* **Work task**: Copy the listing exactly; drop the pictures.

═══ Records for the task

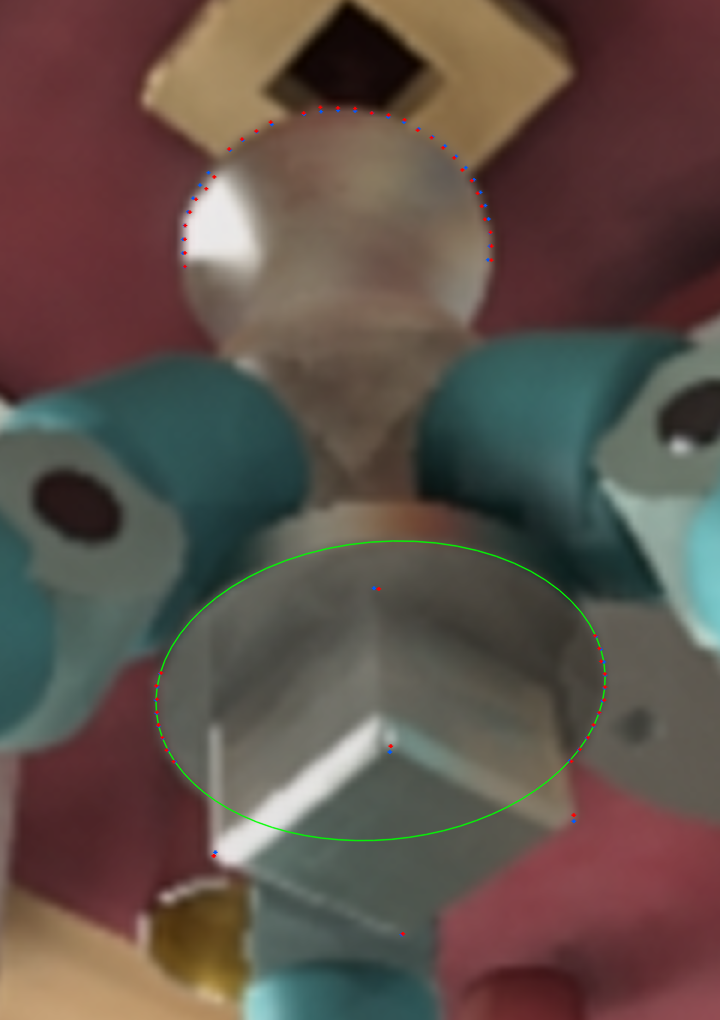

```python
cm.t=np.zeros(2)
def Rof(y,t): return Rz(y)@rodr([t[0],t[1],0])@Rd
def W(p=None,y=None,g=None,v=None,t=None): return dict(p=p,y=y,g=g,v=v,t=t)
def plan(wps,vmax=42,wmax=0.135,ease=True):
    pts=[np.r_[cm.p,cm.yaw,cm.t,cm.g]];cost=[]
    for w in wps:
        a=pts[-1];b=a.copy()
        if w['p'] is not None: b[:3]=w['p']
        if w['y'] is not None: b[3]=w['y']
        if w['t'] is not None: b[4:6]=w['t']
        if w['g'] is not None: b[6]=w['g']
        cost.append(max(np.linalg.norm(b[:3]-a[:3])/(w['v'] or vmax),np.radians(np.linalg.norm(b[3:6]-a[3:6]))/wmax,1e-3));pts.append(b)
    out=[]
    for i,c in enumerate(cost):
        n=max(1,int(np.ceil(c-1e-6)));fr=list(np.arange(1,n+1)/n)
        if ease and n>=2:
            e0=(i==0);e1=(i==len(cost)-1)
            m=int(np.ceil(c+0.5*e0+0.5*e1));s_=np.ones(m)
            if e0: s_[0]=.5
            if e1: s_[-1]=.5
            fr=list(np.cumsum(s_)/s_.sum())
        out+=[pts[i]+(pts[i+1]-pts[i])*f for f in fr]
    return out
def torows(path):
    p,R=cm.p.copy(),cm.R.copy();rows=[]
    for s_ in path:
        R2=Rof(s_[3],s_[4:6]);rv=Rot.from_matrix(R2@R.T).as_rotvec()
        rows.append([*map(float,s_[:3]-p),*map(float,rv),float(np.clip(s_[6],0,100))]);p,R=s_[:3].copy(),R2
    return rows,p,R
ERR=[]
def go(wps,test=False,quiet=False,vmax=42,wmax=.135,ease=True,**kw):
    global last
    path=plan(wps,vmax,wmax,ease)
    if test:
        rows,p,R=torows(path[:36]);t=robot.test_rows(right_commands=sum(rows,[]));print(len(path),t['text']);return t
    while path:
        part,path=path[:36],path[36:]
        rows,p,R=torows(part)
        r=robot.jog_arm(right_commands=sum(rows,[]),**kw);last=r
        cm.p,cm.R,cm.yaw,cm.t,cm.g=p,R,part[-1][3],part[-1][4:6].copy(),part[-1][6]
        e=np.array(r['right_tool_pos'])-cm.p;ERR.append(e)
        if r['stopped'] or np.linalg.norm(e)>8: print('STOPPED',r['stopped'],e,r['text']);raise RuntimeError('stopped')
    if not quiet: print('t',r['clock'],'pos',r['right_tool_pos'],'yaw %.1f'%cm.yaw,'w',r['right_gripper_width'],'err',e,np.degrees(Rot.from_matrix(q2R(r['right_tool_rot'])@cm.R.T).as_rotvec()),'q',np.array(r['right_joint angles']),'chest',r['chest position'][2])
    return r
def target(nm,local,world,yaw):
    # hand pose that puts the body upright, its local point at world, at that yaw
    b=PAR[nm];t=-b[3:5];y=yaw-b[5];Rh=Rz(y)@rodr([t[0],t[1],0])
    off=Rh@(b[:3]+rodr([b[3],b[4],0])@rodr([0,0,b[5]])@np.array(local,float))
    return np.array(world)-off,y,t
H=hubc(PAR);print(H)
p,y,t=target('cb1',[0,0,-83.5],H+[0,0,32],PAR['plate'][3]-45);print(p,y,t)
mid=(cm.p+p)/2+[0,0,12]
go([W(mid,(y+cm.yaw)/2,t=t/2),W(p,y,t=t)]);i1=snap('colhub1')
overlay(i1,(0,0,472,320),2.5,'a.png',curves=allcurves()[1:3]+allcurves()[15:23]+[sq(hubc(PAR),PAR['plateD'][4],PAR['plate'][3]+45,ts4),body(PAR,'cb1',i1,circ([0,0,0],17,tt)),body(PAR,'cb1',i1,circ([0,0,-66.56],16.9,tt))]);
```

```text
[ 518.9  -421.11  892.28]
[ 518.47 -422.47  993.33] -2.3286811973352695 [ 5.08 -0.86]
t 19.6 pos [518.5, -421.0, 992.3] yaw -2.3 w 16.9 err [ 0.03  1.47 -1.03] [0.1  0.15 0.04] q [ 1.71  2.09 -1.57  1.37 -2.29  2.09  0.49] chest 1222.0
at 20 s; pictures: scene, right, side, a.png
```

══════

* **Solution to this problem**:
```python
cm.t=np.zeros(2)
def Rof(y,t): return Rz(y)@rodr([t[0],t[1],0])@Rd
def W(p=None,y=None,g=None,v=None,t=None): return dict(p=p,y=y,g=g,v=v,t=t)
def plan(wps,vmax=42,wmax=0.135,ease=True):
    pts=[np.r_[cm.p,cm.yaw,cm.t,cm.g]];cost=[]
    for w in wps:
        a=pts[-1];b=a.copy()
        if w['p'] is not None: b[:3]=w['p']
        if w['y'] is not None: b[3]=w['y']
        if w['t'] is not None: b[4:6]=w['t']
        if w['g'] is not None: b[6]=w['g']
        cost.append(max(np.linalg.norm(b[:3]-a[:3])/(w['v'] or vmax),np.radians(np.linalg.norm(b[3:6]-a[3:6]))/wmax,1e-3));pts.append(b)
    out=[]
    for i,c in enumerate(cost):
        n=max(1,int(np.ceil(c-1e-6)));fr=list(np.arange(1,n+1)/n)
        if ease and n>=2:
            e0=(i==0);e1=(i==len(cost)-1)
            m=int(np.ceil(c+0.5*e0+0.5*e1));s_=np.ones(m)
            if e0: s_[0]=.5
            if e1: s_[-1]=.5
            fr=list(np.cumsum(s_)/s_.sum())
        out+=[pts[i]+(pts[i+1]-pts[i])*f for f in fr]
    return out
def torows(path):
    p,R=cm.p.copy(),cm.R.copy();rows=[]
    for s_ in path:
        R2=Rof(s_[3],s_[4:6]);rv=Rot.from_matrix(R2@R.T).as_rotvec()
        rows.append([*map(float,s_[:3]-p),*map(float,rv),float(np.clip(s_[6],0,100))]);p,R=s_[:3].copy(),R2
    return rows,p,R
ERR=[]
def go(wps,test=False,quiet=False,vmax=42,wmax=.135,ease=True,**kw):
    global last
    path=plan(wps,vmax,wmax,ease)
    if test:
        rows,p,R=torows(path[:36]);t=robot.test_rows(right_commands=sum(rows,[]));print(len(path),t['text']);return t
    while path:
        part,path=path[:36],path[36:]
        rows,p,R=torows(part)
        r=robot.jog_arm(right_commands=sum(rows,[]),**kw);last=r
        cm.p,cm.R,cm.yaw,cm.t,cm.g=p,R,part[-1][3],part[-1][4:6].copy(),part[-1][6]
        e=np.array(r['right_tool_pos'])-cm.p;ERR.append(e)
        if r['stopped'] or np.linalg.norm(e)>8: print('STOPPED',r['stopped'],e,r['text']);raise RuntimeError('stopped')
    if not quiet: print('t',r['clock'],'pos',r['right_tool_pos'],'yaw %.1f'%cm.yaw,'w',r['right_gripper_width'],'err',e,np.degrees(Rot.from_matrix(q2R(r['right_tool_rot'])@cm.R.T).as_rotvec()),'q',np.array(r['right_joint angles']),'chest',r['chest position'][2])
    return r
def target(nm,local,world,yaw):
    # hand pose that puts the body upright, its local point at world, at that yaw
    b=PAR[nm];t=-b[3:5];y=yaw-b[5];Rh=Rz(y)@rodr([t[0],t[1],0])
    off=Rh@(b[:3]+rodr([b[3],b[4],0])@rodr([0,0,b[5]])@np.array(local,float))
    return np.array(world)-off,y,t
H=hubc(PAR);print(H)
p,y,t=target('cb1',[0,0,-83.5],H+[0,0,32],PAR['plate'][3]-45);print(p,y,t)
mid=(cm.p+p)/2+[0,0,12]
go([W(mid,(y+cm.yaw)/2,t=t/2),W(p,y,t=t)]);i1=snap('colhub1')
overlay(i1,(0,0,472,320),2.5,'a.png',curves=allcurves()[1:3]+allcurves()[15:23]+[sq(hubc(PAR),PAR['plateD'][4],PAR['plate'][3]+45,ts4),body(PAR,'cb1',i1,circ([0,0,0],17,tt)),body(PAR,'cb1',i1,circ([0,0,-66.56],16.9,tt))]);
```

```text
[ 518.9  -421.11  892.28]
[ 518.47 -422.47  993.33] -2.3286811973352695 [ 5.08 -0.86]
t 19.6 pos [518.5, -421.0, 992.3] yaw -2.3 w 16.9 err [ 0.03  1.47 -1.03] [0.1  0.15 0.04] q [ 1.71  2.09 -1.57  1.37 -2.29  2.09  0.49] chest 1222.0
at 20 s; pictures: scene, right, side, a.png
```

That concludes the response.